Milli futbolculara yenilmesinler diye 3 milyon lira prim verdiler, gene olmadı…

Halbuki, bu iş parayla olsaydı, Suudi Arabistan’ın devamlı dünya kupasını kazanması gerekirdi. Çünkü, para’yla olmuyor, ruh’la oluyor. Ve zannettiğiniz gibi ayak’la da oynanmıyor aslında, yürek’le oynanıyor.

İsmail Temiz.
Bordo bereliydi.
Bingöl’de mayına bastı.
Sol bacağı dizden gitti.
Ali Budak.
Şırnak’ta mayına bastı.
Sağ bacağı dizden gitti.
Nurettin Balkaya.
Şırnak’ta mayına bastı.
Sol bacağı yok.
Mehmet Mutlu Kalak.
O da gazi.

Fatih Karakuş, yüksek gerilim hattına dokundu, sol kolu yok.
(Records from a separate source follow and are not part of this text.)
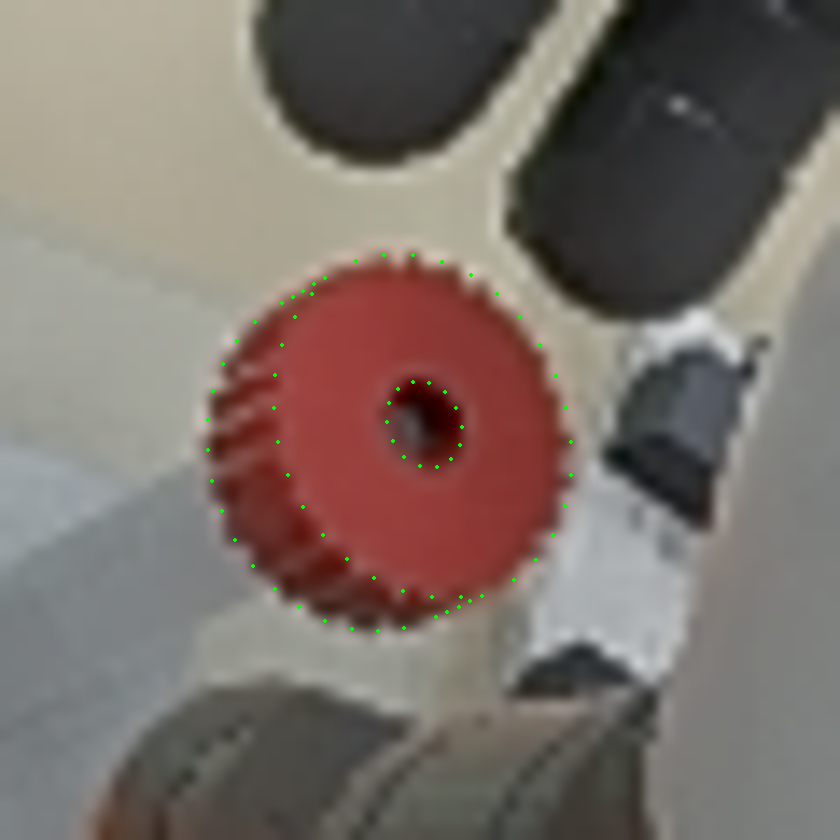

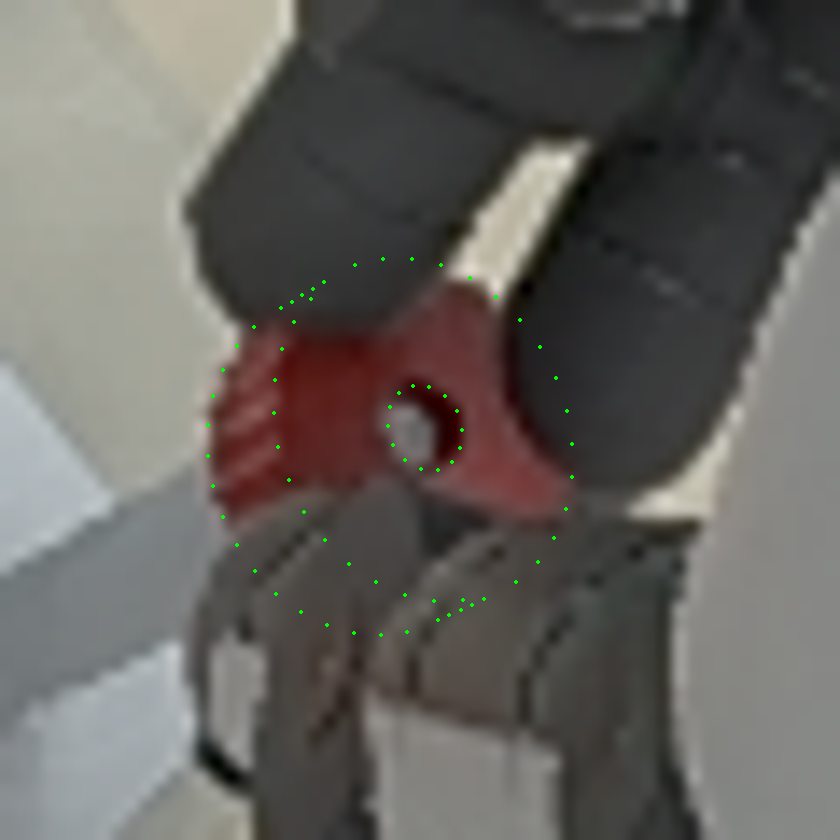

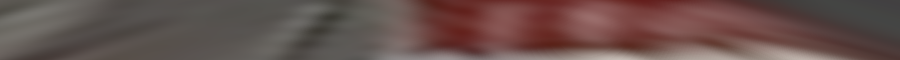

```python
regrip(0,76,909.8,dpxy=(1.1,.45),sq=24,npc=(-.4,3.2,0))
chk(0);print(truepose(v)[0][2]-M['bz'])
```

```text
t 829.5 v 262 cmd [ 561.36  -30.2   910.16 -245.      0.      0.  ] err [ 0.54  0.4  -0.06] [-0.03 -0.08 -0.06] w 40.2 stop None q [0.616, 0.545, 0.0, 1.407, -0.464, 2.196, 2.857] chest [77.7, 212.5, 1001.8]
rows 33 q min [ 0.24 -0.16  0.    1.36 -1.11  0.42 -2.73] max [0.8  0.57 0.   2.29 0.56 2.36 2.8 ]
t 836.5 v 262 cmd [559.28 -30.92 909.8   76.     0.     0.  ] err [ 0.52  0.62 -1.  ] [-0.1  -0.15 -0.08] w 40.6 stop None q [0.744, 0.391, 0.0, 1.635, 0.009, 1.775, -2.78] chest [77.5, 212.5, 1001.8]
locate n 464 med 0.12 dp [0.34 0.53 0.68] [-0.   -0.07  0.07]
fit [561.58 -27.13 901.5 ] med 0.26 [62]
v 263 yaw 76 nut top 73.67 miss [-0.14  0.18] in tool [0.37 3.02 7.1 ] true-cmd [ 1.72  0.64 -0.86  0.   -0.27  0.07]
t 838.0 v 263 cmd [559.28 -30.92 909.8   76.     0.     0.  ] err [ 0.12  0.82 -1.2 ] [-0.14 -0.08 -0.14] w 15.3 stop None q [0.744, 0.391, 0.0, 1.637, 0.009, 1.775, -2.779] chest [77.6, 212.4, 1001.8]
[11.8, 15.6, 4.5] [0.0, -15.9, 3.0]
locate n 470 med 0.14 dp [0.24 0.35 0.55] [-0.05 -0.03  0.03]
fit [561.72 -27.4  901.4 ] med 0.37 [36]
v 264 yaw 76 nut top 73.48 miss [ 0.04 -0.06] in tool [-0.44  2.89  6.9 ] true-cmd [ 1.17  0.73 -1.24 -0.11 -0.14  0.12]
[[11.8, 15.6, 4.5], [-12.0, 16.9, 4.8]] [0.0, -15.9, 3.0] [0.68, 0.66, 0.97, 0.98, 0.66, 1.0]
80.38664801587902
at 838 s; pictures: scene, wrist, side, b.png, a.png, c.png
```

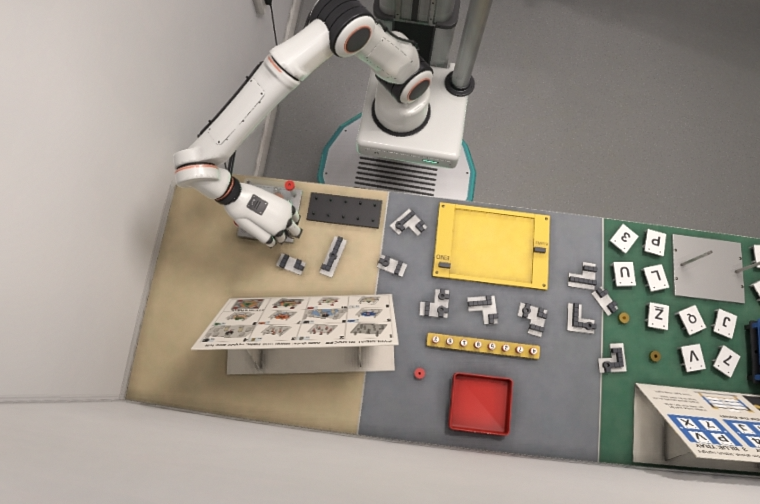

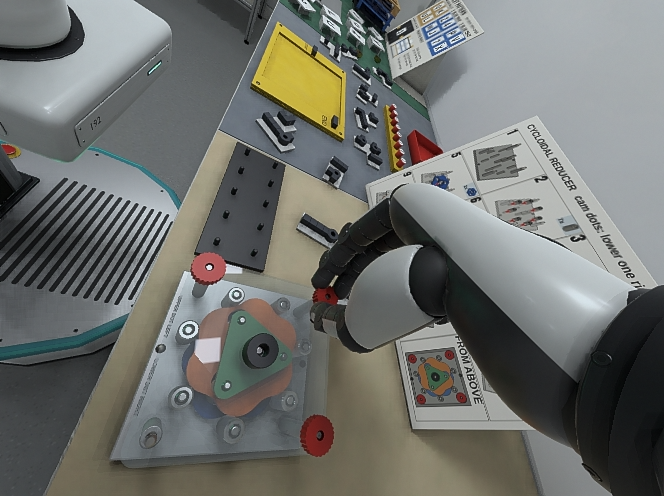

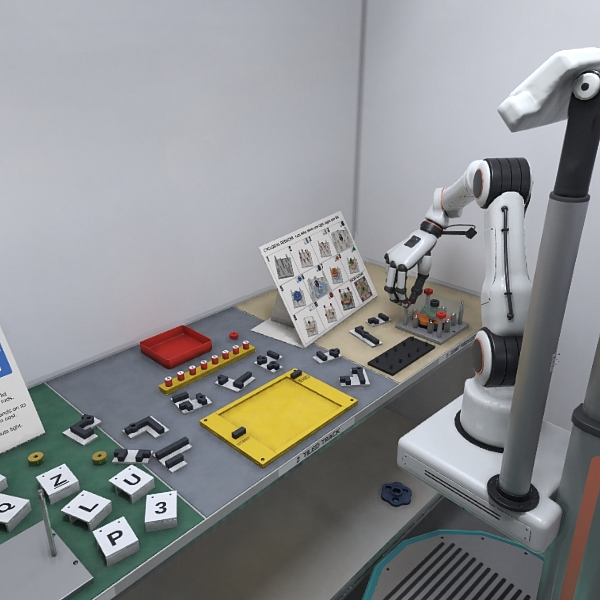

Selim Karadağ, doğuştan sağ kolu yok. Furkan Arslan, kıyma makinesine kaptırdı, sağ dirsekten itibaren yok. Rahmi Özcan, sağ bacağı doğuştan 30 santim kısaydı, 12 defa ameliyat oldu, neticede dizden kestiler. Barış Telli, henüz dört yaşındayken trafik kazası, sağ bacağı gitti. Fatih Şentürk, motosiklet merakı, sol bacağı gitti. Şeyhmus Erdinç, Feyyaz Gözaçık, Serkan Dereli, doğuştan birer bacakları yok.

Osman Çakmak…
Kara kış, sabahın beş’i, Besta Vadisi’ni yoğun sis kaplamıştı, göz gözü görmüyordu, üstüne bardaktan boşanırcasına sağanak başladı, termal kameralar çalışmıyordu, mayına bastı, sol bacağı diz altından koptu, Şırnak, Diyarbakır, oradan Gata’ya götürdüler, ameliyat üstüne ameliyat, 10 sene kardeşim, 10 sene sürdü tedavisi… Bi gün, dönemin Genelkurmay Başkanı Yaşar Büyükanıt geldi rehabilitasyon merkezine, gazilerle sohbet ediyordu. Osman öne çıkıp, komutanım ben iyileştim, gene bölgeye gitmek istiyorum deyince, ilk kez orada duydu… “Vatana hizmet, illa vuruşarak olmaz, vatana hizmete devam etmek istiyorsan, futbol oyna oğlum, ay yıldızlı formayı o şekilde taşı” dedi komutan.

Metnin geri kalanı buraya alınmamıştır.